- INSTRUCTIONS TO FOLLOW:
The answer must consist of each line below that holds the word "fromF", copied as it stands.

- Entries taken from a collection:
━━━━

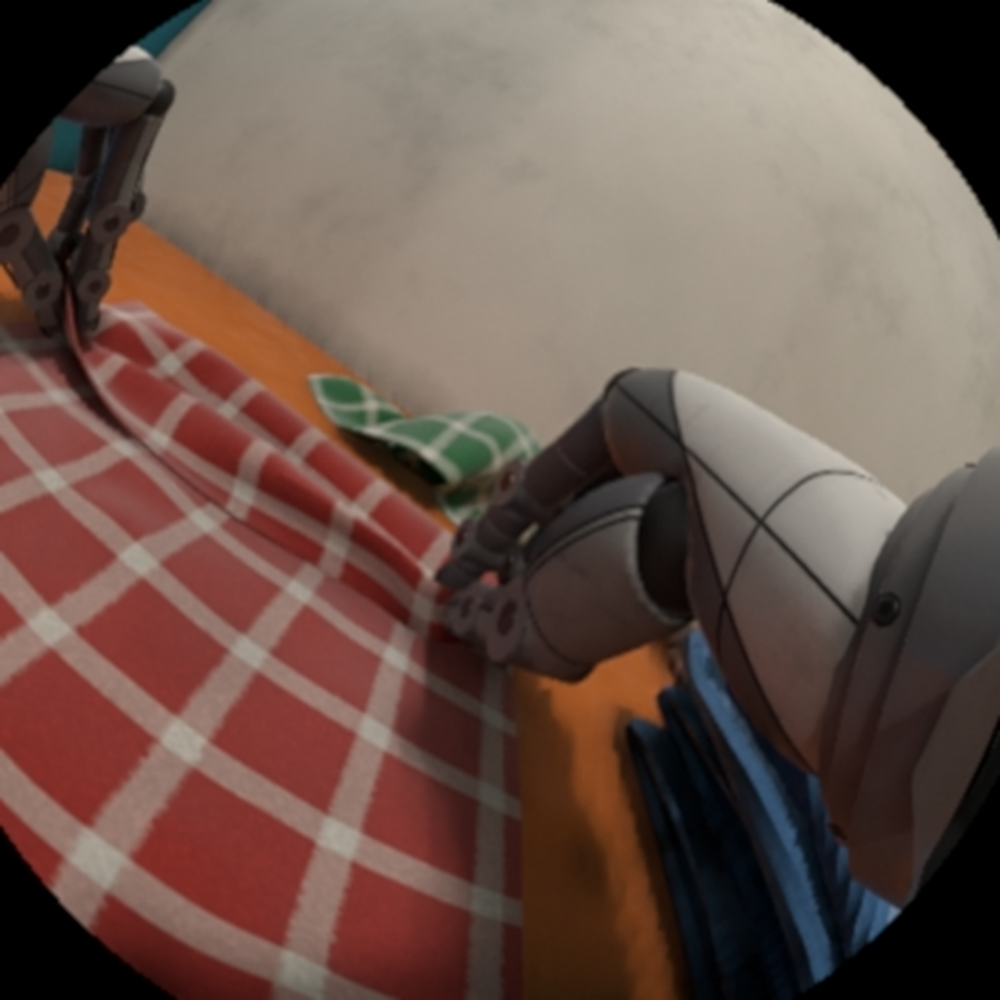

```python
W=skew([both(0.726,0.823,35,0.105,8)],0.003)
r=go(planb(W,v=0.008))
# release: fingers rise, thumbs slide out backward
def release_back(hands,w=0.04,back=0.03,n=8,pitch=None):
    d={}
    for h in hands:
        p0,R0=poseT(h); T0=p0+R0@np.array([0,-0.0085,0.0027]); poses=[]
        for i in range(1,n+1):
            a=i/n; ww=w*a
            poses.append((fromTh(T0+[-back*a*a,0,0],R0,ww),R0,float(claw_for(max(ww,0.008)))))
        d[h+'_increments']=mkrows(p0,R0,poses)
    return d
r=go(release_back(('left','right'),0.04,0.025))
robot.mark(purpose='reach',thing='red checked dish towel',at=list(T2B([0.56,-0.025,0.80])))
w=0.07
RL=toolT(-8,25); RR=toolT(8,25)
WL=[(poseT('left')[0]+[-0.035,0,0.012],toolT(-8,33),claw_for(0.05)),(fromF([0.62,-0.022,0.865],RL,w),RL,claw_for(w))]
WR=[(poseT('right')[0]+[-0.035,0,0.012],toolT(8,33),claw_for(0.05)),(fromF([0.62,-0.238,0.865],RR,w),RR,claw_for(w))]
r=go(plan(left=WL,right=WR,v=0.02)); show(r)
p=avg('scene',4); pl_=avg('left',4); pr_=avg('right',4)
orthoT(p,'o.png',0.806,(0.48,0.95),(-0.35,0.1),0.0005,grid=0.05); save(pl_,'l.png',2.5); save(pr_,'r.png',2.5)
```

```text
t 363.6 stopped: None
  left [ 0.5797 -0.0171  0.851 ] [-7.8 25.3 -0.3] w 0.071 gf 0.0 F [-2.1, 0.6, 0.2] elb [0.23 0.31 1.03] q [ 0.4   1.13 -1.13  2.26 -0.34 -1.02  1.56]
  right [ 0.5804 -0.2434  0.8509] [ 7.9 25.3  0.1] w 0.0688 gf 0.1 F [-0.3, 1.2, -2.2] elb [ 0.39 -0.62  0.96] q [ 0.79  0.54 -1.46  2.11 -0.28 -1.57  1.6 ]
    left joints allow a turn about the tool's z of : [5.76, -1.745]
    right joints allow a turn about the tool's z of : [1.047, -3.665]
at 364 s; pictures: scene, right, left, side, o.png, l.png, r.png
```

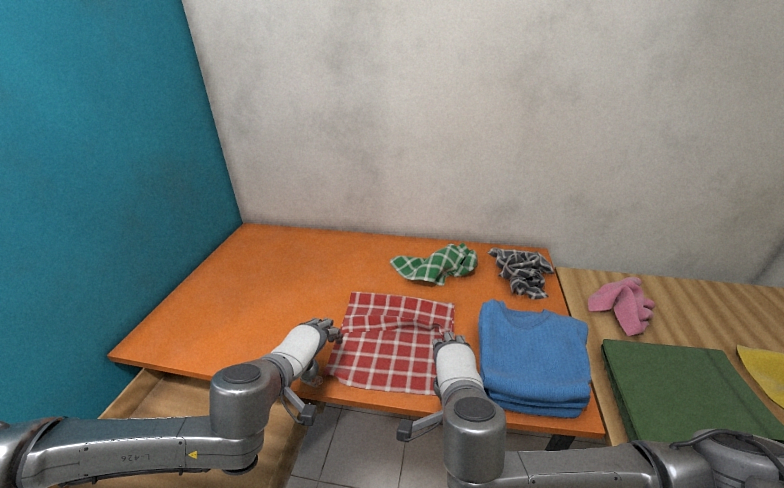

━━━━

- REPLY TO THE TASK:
WL=[(poseT('left')[0]+[-0.035,0,0.012],toolT(-8,33),claw_for(0.05)),(fromF([0.62,-0.022,0.865],RL,w),RL,claw_for(w))]
WR=[(poseT('right')[0]+[-0.035,0,0.012],toolT(8,33),claw_for(0.05)),(fromF([0.62,-0.238,0.865],RR,w),RR,claw_for(w))]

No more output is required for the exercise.